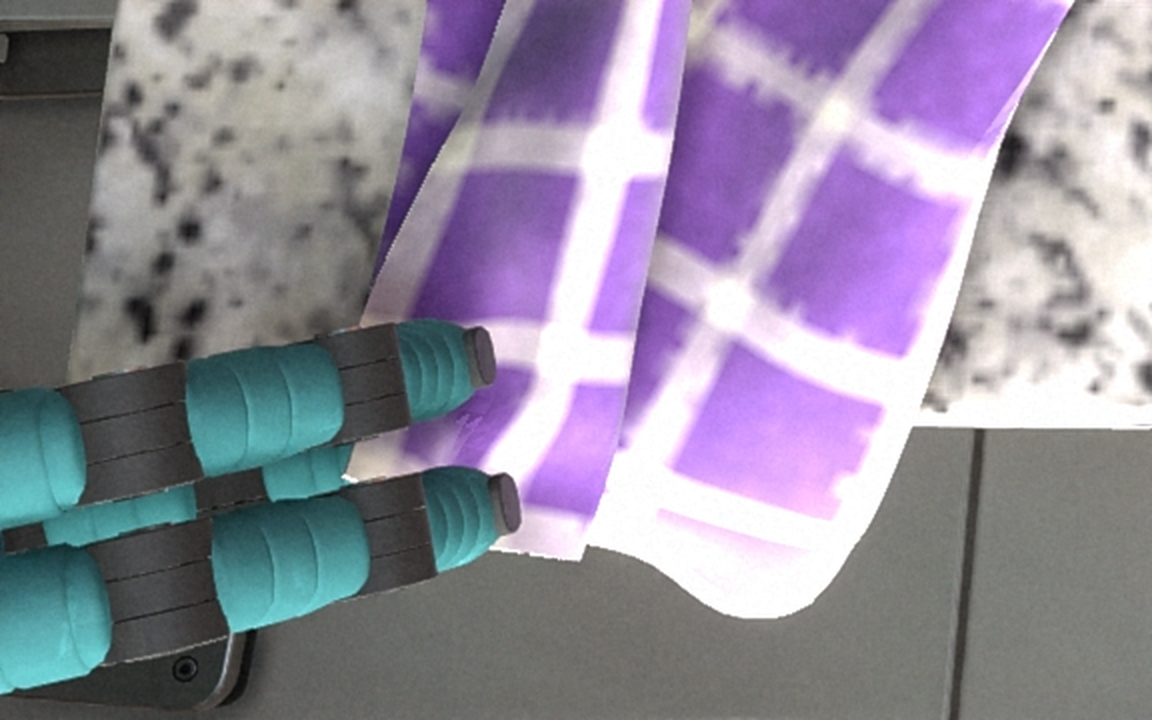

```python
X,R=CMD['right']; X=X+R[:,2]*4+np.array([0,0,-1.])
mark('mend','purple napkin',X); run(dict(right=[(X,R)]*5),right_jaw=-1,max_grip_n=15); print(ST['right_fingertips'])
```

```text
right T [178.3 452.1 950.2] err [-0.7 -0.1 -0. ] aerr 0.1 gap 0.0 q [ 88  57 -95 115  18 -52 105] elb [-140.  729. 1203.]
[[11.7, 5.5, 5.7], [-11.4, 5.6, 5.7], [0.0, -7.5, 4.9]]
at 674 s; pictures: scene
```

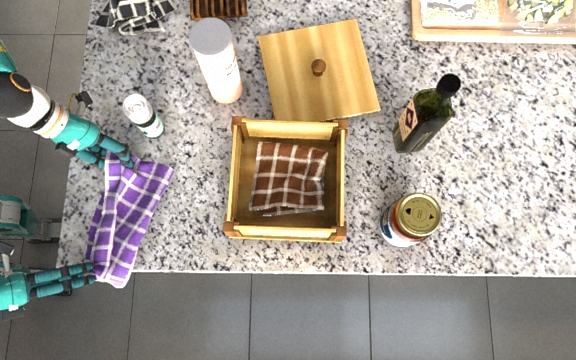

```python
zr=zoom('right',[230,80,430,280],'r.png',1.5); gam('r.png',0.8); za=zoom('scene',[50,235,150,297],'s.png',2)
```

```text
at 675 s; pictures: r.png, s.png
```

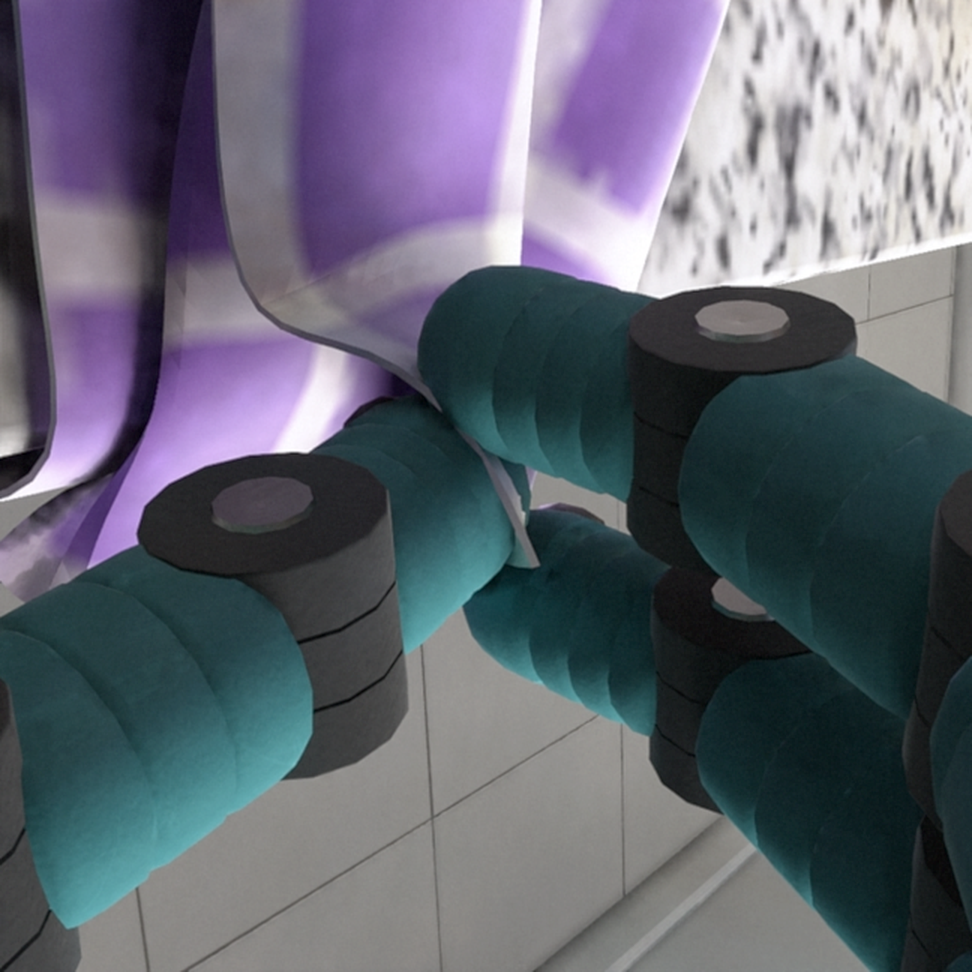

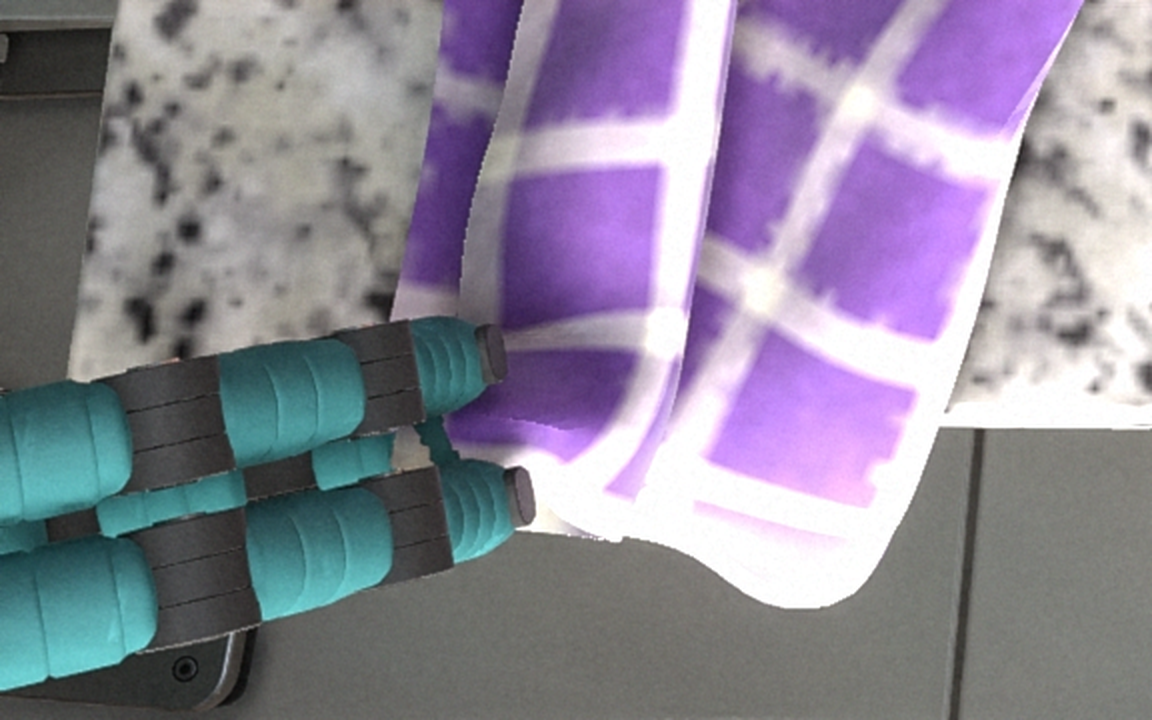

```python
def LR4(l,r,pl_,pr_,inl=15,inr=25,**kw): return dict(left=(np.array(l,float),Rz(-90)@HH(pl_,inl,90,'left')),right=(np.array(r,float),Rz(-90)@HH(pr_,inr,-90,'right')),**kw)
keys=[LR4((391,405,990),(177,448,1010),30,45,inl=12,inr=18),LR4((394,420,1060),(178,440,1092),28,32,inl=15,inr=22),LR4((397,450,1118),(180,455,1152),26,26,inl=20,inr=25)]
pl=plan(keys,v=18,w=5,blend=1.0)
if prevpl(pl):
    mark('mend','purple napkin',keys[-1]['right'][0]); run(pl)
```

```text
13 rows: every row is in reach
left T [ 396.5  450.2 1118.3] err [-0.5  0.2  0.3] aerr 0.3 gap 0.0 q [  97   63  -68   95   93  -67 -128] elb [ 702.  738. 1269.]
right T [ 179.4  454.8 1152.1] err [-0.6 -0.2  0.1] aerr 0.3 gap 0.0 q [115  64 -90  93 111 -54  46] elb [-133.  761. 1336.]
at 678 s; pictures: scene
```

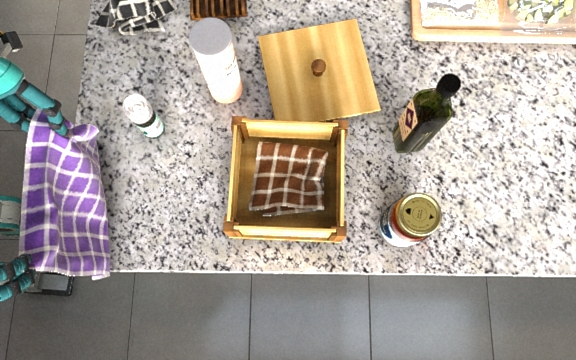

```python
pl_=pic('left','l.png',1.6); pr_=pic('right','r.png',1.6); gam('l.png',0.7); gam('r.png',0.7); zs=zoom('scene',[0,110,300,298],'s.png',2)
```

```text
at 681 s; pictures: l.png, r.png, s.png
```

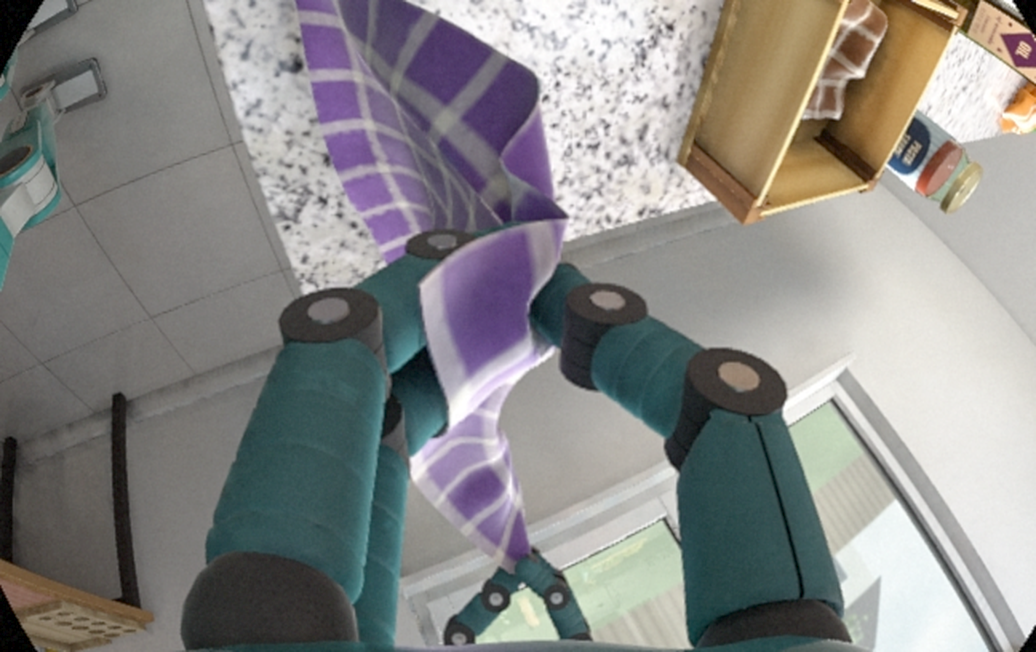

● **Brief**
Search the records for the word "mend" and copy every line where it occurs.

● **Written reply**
mark('mend','purple napkin',X); run(dict(right=[(X,R)]*5),right_jaw=-1,max_grip_n=15); print(ST['right_fingertips'])
    mark('mend','purple napkin',keys[-1]['right'][0]); run(pl)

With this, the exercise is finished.